Gailisa got to her feet. “I’d better go on over now.” She bent and brushed Talsu’s lips with her own. “I’ll see you tonight, sweetheart.” Her voice was full of delicious promise. Talsu wondered if he were the only one who heard it. By the way his mother and father and even his sister grinned at him, he wasn’t.
As soon as the door downstairs closed, showing Gailisa was on her way to her father’s shop, Ausra said, “You turned pink, Talsu.” She laughed at him.
He glared. “Somebody ought to turn your backside red.”
“That will be enough of that,” his mother said, as if he and Ausra were a couple of small, quarrelsome children. She turned toward him. “Remember what you said in the old-time language? You should have paid more attention to it.”
“She started it.” Talsu pointed at his sister. He felt like a small, quarrelsome child--a small, quarrelsome, embarrassed child.
“Enough,” Laitsina repeated. His mother could have given Colonel Dzirnavu lessons in command. She went on, “Now you and Traku had better go on down and get some work done. Your poor wife shouldn’t have to do it all.”
The unfairness of that took Talsu’s breath away. Before he could find a comeback, Traku said, “Aye, we’ll get downstairs, won’t we, son? That we, we’ll have half a chance to hear ourselves think.” He left in a hurry. Talsu, no fool, followed in a hurry.
As they worked away on the Algarvian officer’s winter outfit, Talsu said, “I wish our nobles weren’t sucking up to King Mezentio’s pointy-nosed brother. I wish they were doing something to get rid of the redheads.
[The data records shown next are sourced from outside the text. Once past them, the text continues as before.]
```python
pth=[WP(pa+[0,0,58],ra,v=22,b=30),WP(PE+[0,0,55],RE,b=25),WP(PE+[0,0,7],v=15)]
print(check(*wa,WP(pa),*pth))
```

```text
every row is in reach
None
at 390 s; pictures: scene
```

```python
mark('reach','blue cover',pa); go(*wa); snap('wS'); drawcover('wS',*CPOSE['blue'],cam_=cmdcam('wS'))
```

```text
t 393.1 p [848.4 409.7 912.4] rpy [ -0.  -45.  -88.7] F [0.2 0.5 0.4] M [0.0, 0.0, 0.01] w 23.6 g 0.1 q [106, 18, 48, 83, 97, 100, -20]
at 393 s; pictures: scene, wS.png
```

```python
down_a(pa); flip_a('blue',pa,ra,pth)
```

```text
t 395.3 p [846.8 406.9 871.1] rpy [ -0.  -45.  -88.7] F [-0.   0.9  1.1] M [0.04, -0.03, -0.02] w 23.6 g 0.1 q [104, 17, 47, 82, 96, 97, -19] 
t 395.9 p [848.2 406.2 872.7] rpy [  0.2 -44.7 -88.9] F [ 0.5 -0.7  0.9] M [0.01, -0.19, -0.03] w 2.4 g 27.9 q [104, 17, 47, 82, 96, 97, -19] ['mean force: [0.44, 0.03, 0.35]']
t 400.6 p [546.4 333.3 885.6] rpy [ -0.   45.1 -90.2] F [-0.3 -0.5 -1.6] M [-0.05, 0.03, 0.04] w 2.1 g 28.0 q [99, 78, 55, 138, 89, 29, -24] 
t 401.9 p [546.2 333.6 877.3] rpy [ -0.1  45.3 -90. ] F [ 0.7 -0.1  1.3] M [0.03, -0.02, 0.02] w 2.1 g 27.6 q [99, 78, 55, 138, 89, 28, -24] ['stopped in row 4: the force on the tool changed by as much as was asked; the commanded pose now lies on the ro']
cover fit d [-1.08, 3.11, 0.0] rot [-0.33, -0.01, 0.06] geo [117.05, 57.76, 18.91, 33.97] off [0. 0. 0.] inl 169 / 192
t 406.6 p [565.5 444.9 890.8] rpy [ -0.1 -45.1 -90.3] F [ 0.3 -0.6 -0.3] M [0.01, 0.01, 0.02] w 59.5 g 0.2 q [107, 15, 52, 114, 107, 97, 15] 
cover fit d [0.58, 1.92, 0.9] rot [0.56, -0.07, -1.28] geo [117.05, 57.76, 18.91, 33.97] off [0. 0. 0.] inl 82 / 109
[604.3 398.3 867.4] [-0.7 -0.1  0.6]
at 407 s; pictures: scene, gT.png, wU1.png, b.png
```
I wish somebody was doing something to get rid of the miserable redheads.”
His father finished threading a needle before answering, “Somebody is. Who painted all those slogans in classical Kaunian a few weeks ago?”
“Algarvians haven’t caught anybody.” Talsu gestured dismissively. “Besides, who cares about slogans?”
“Maybe there’s more to it than slogans,” Traku said. “Where there’s smoke, there’s fire.”
“I haven’t seen any.” Talsu went back to basting together the
redheaded major’s white smock. After a while, his silence grew thoughtful. The
people with whom he studied classical Kaunian didn’t care for the Algarvians,
not even a little. What all were they doing? Could he find out without putting
his own neck on the line? That was a good question. He wondered what sort of
answer it had.
“Do you ever hear anything from Zossen?” Garivald asked Munderic. “Seems like I’ve been gone--forever.” A cold, nasty wind whipped through the forest west of Herborn. Garivald could smell snow on the breeze. It had already fallen a couple of times, but hadn’t stuck; along with the autumn rains, it left the ground under the trees a nasty, oozy quagmire.
Munderic shook his head. “Nothing to speak of. The Algarvians still have their little garrison in it, if that’s what you mean.”
“I figured that,” Garivald said.
“I figured you did,” the leader of the band of irregulars answered. “But I don’t know if the firstman’s wife is sleeping with the redheads, or whether swine fever’s gone through, or if the harvest is good--haven’t heard anything like that. Too far away.”
“If the Algarvians are sleeping with Herka, they’re a lot more desperate than anybody thought they were,” Garivald said, and Munderic laughed. Garivald started to walk off, then turned back. “What about the fight at that Sulingen place?”
“Still going on.” Now Munderic spoke with great assurance. “By the powers above, the redheads stuck their dicks in the sausage machine there, and now they can’t get ‘em out. Breaks my heart, that it does.”
“Mine, too.” Now Garivald did walk away.
Munderic’s voice pursued him: “We’re going after that ley line tonight, remember. Got to keep the Algarvians from moving things through.”
“I hadn’t forgotten.” Garivald paused to look back over his shoulder. “That’ll get harder when the snow does start sticking, and it won’t be long. Cursed Algarvians will be able to follow our tracks a lot easier.”
“We lived through last winter and kept fighting,” Munderic answered. “We can do it again, I expect. Maybe Sadoc will figure out a way to hide our tracks.”
Garivald rolled his eyes. “Maybe Sadoc will figure out a way to get us all killed, not just some of us. The longer it is since he’s tried to work wizardry, the better the mage you misremember him to be.”
“When you work better, you can pick nits,” Munderic said angrily. “Till then, he’s the only excuse for a mage we’ve got.”
“You said it, I didn’t. But I’ll say this: from everything I’ve seen, no mage-craft is better than bad magecraft.” Garivald kept on walking this time, and paid no attention to whatever Munderic shouted after him.
He walked right out of the clearing where most of the irregulars squatted or lounged. Just beyond it, he almost fell when his feet slipped in wet, rotting leaves. He had to grab for a tree trunk to keep from landing on his backside.